In December 2018, the Australian Human Right’s Commission reported to the UN that “Australian is among the countries with the highest rate of ADHD diagnosis in the world for children 5-14 years, and the number of psychostimulant drugs prescriptions has increased dramatically.” In the two short years since then, Australia has increased the prescription of these drugs by a 24 percent.
In 2020 the Australian Pharmaceutical Benefits Scheme (PBS) subsidised almost 1.5 million prescriptions for ADHD (attention deficit hyperactivity disorder) medication. That is double what it was just 8 years ago and is ten times the number from 1997. We don’t have accurate current Australian statistics on ADHD but if the rate of growth in prescription drugs is any kind of guide, we have a very big problem, and it is growing at more than 10% a year.
ADHD is a neurological disorder defined by symptoms. People with ADHD are inattentive, impulsive, and in some cases, hyperactive. The primary driver of those symptoms is an inability to focus. In boys this often manifests as disruptive behaviour and in girls as inattentiveness.
Our ability to ‘focus’ is dependent on dopamine, a critical part of our reward system. It keeps us focused on chasing rewards and when there is danger, focuses us on avoiding it. Even when rewards or danger are not in play, we keep our mind on the job with dopamine.
Like all mental illness, ADHD is likely attributable to an underlying propensity, but stress and addiction can significantly increase the likelihood of symptoms developing. The figures make it clear that we are creating disease. When we experience chronic stress due to uncertain housing, food insecurity or violence, for example we develop a tolerance to dopamine by increasing the baseline levels we need to focus. The same thing happens when we become addicted to things like sugar, online games, social media, porn, alcohol or other drugs. When our brain is in that dopamine-adapted state, our dopamine levels are too low when we are not doing something addictive.
When dopamine levels are too low, we can’t focus. Our mind feels like it is running too fast, and we struggle to hold a thought for more than a few seconds. This is how addiction and stress leads directly to ADHD behaviour and it is why most people who are diagnosed with the condition are addicted or stressed or both. This rewired state also downgrades our impulse control. The net effect is that we have random and rapidly changing impulses and are more likely to act on them.
ADHD and classroom education mix about as well as oil and water. Kids with ADHD are often compelled to move constantly, are easily distracted by noises or sights in or near the classroom, will frequently interrupt teachers and other students, struggle to translate learning into understanding and have trouble paying attention.
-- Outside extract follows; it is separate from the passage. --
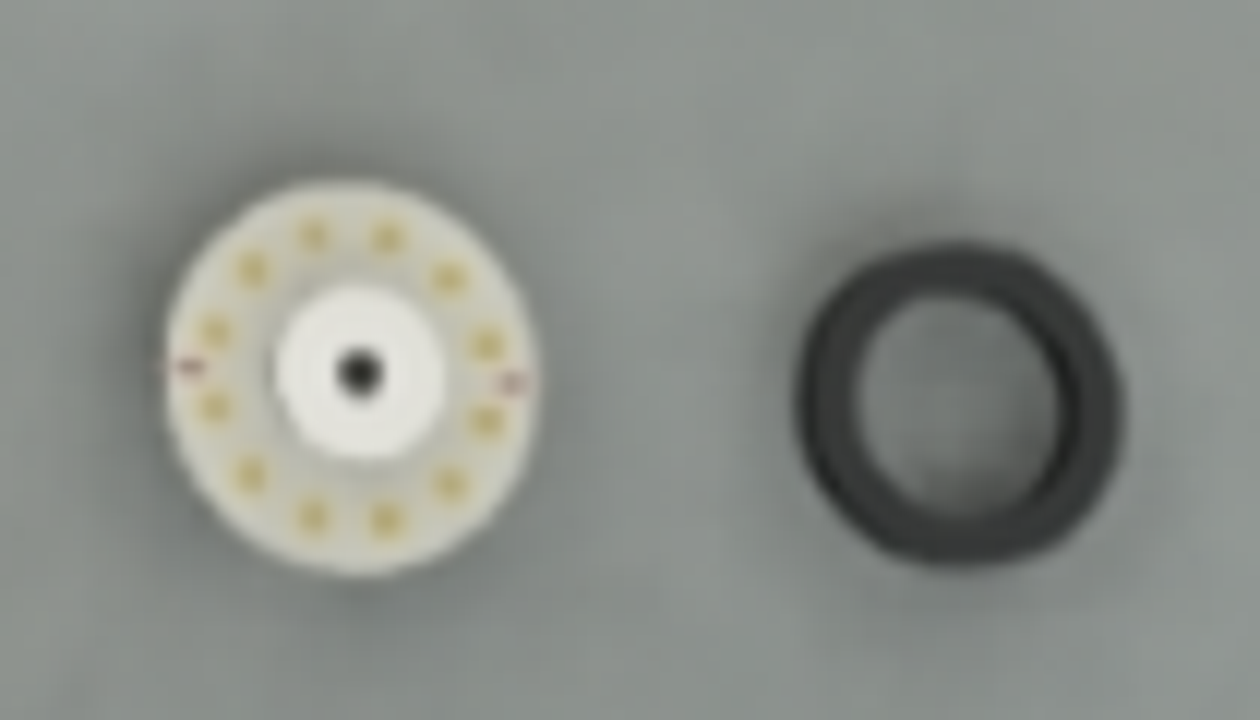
It is challenge for educators to remember that none of this behaviour is voluntary and not punish the child or demand that they be medicated.
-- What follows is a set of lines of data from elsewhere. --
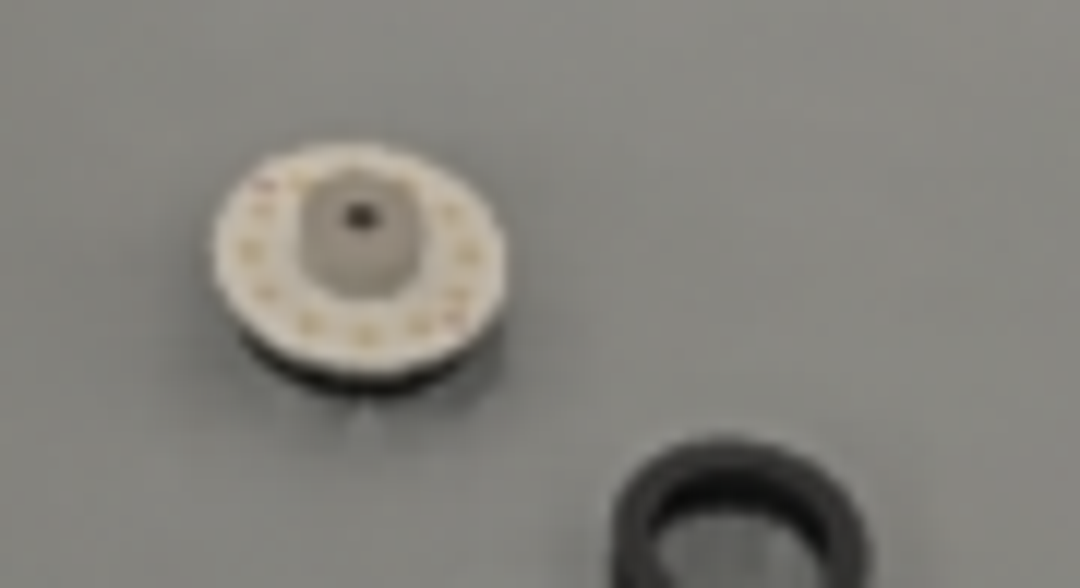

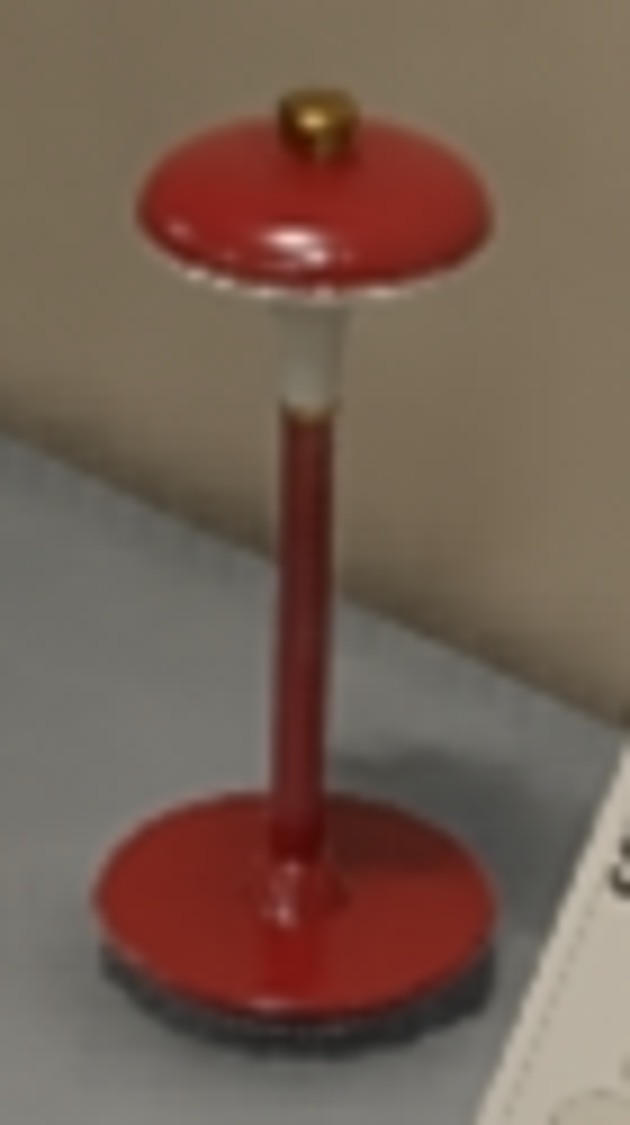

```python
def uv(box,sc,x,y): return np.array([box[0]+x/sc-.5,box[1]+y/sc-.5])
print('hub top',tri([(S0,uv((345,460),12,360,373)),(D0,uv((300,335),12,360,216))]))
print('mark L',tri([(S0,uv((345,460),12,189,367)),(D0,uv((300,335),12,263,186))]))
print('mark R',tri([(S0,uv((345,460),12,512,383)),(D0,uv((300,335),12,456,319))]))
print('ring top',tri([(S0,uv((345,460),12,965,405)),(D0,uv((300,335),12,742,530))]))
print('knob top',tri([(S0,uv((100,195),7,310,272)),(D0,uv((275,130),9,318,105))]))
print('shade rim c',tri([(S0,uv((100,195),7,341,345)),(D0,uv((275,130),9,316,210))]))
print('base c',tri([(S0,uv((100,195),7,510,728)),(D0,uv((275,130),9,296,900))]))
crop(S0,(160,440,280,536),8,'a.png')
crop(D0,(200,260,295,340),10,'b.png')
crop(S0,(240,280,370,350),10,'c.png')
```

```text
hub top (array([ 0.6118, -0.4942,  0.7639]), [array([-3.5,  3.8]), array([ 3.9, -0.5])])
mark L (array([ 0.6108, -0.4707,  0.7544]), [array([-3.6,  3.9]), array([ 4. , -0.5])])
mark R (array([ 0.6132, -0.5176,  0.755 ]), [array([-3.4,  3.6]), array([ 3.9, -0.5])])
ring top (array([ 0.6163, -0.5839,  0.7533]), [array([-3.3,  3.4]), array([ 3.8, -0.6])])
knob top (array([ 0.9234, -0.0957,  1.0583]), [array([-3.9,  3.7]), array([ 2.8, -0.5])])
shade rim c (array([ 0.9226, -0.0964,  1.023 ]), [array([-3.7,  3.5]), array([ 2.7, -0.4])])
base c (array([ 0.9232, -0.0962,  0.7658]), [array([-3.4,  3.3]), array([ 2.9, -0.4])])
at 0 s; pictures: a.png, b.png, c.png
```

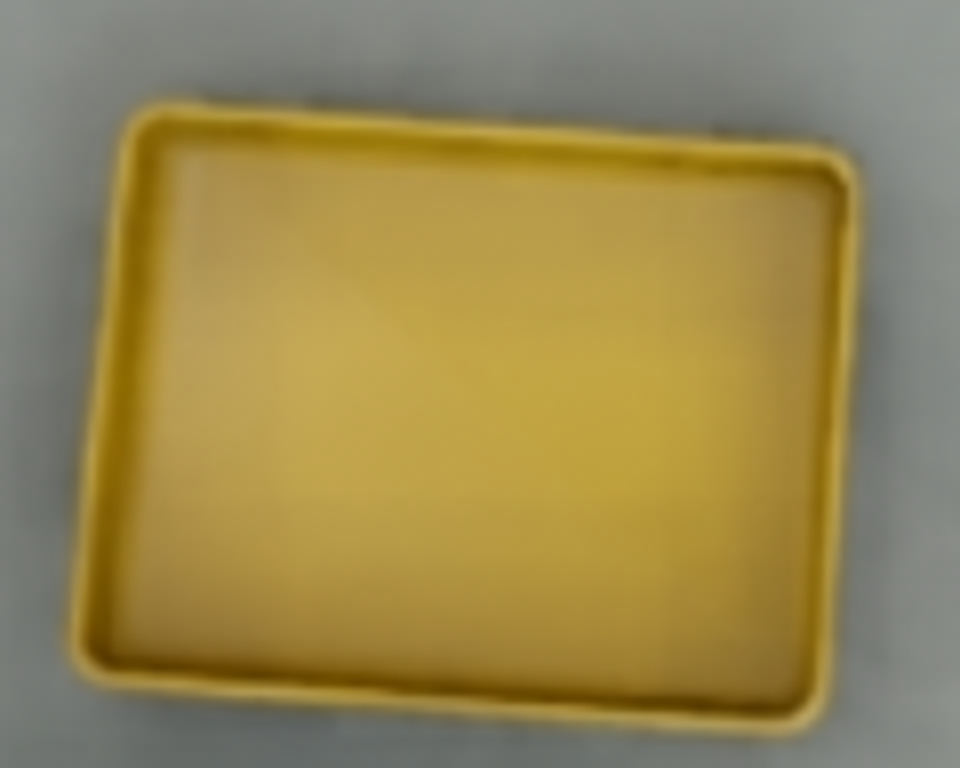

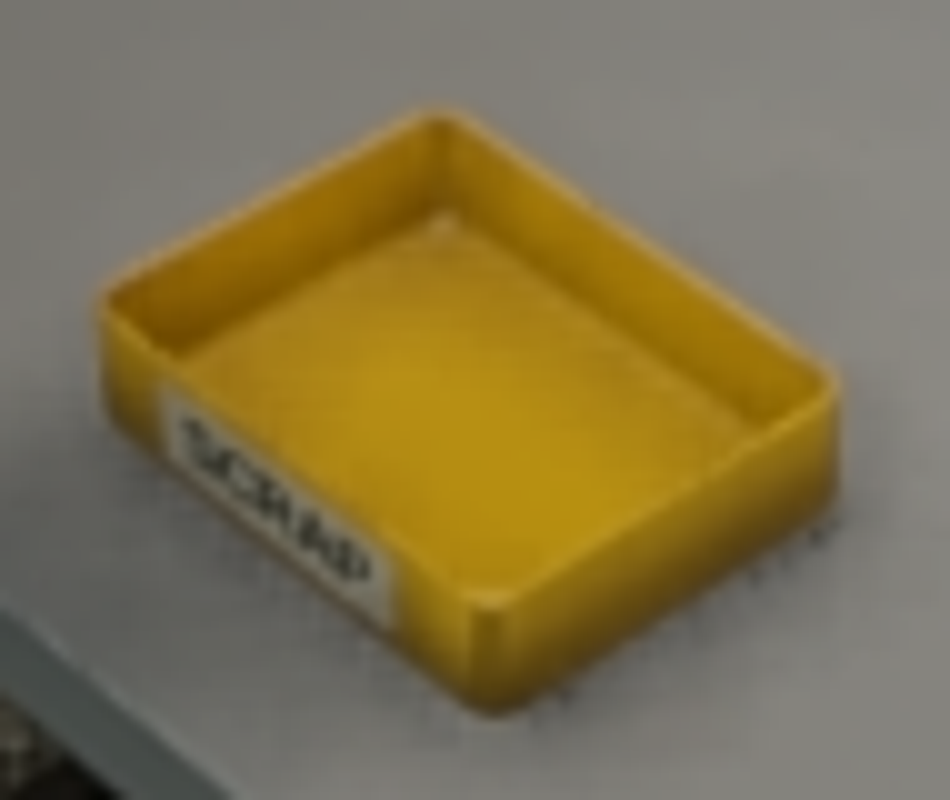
The drugs dispensed at an increasingly frenetic rate to ADHD sufferers are dopamine stimulants. Just like any stimulant drug, they help us keep focus. Their mechanism of action is similar to cocaine and amphetamines. They don’t do anything about the cause of the low dopamine state but, for as long as we take them, they can usually stimulate enough dopamine to stop our mind wandering off task. They can of course be highly addictive. This is why the World Health Organisation (WHO) has refused to add them to its list of effective and safe medicines. Yes, that’s right, the current ‘cure’ for lack of focus driven by addiction (or stress or both) it to give children addictive drugs which the WHO has refused to recommend.
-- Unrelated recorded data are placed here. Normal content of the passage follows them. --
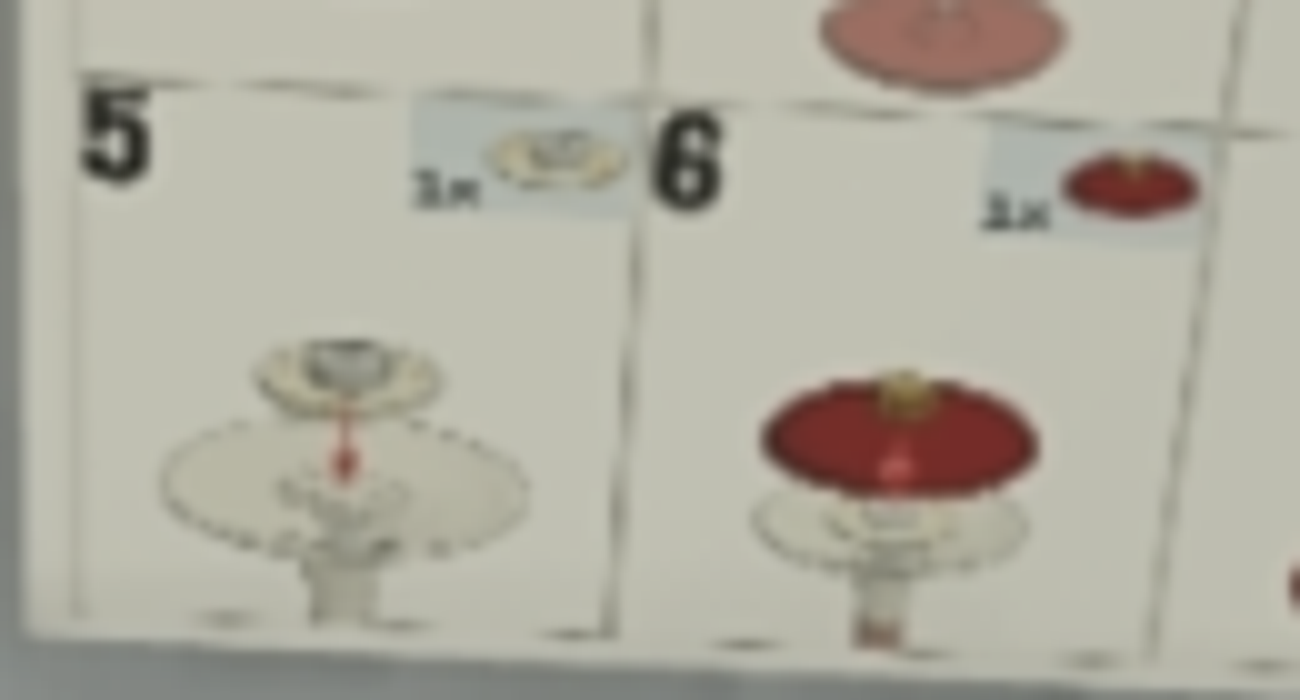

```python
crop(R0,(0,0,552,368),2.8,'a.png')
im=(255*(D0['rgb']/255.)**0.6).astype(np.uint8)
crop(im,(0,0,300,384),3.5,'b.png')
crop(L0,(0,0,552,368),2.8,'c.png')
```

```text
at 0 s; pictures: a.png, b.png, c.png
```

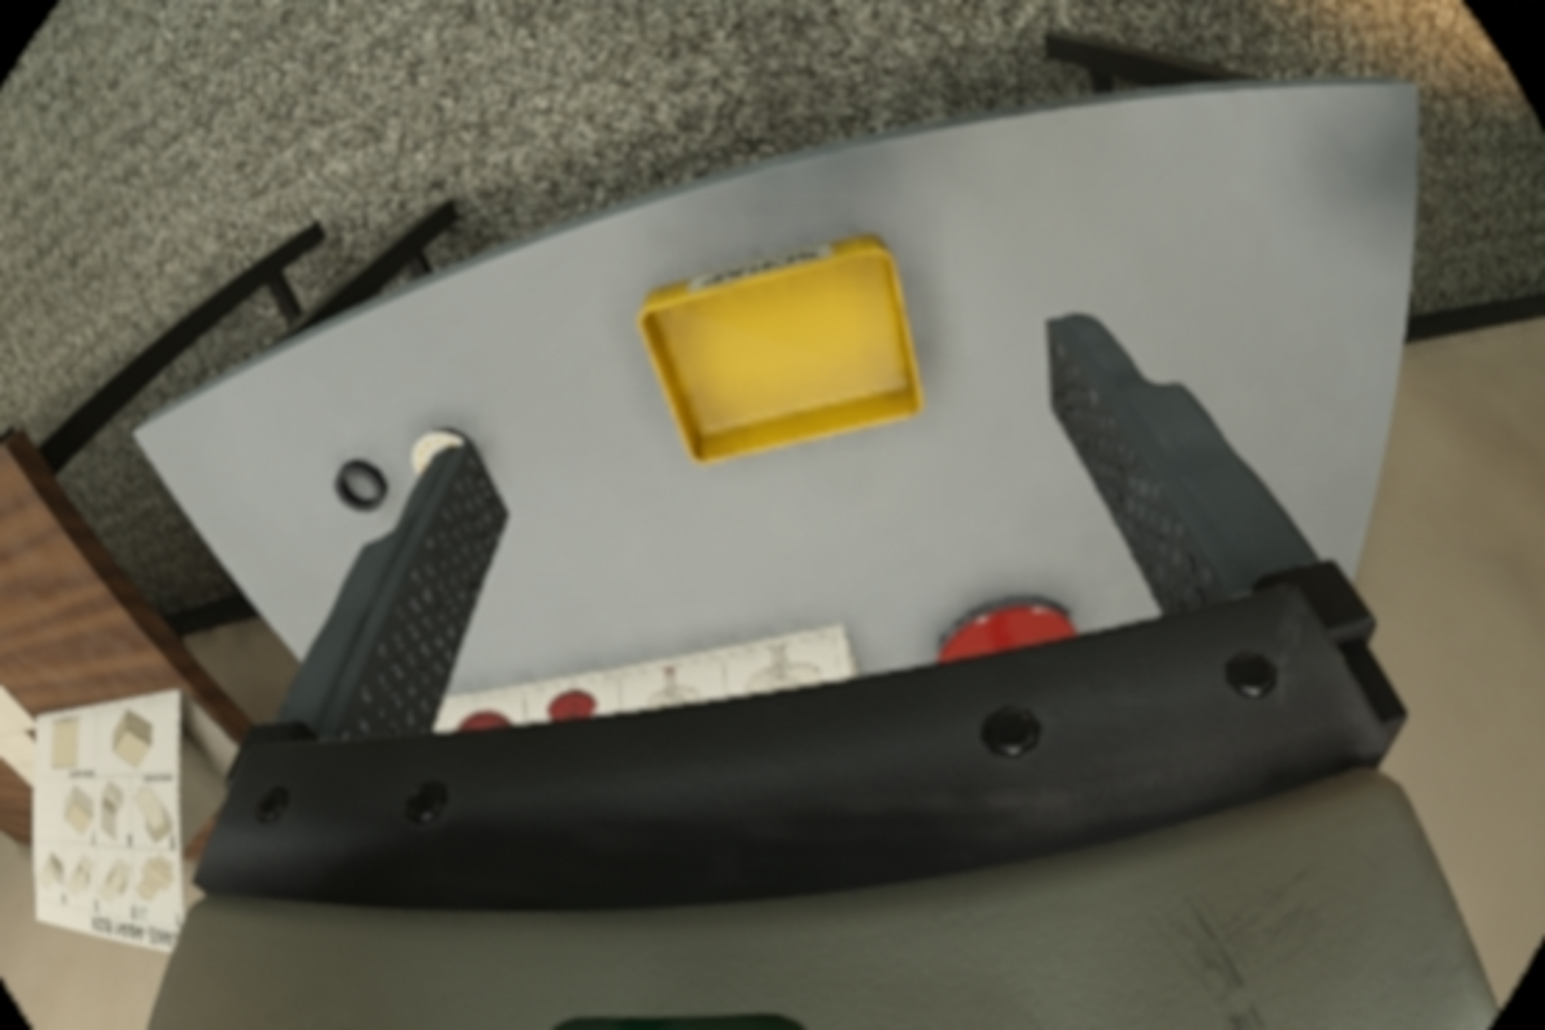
As distressing as those numbers are, it’s worth remembering that ADHD medication prescriptions have doubled since that data was collected, so they are likely to be a significant underestimate. Those same medication numbers tell us that just two decades ago ADHD was a tenth of the problem it is now. In other words, encountering a child with ADHD in the average classroom was a rare event. The way the numbers are going, within 10 years it will be rare to encounter a child without ADHD.
We are on a fast track to having a generation of kids who are impossible to educate unless they are taking potentially addictive stimulants that predispose them to a life of addiction. If you think that’s an exaggeration, take another look at the graph. ADHD is a problem with a rocket and the current ‘solution’ is ignite the afterburner. We need a plan that supports parents, reassures educators, and helps kids. We need a plan that fixes the root causes, addiction and financial insecurity. And we need that plan yesterday.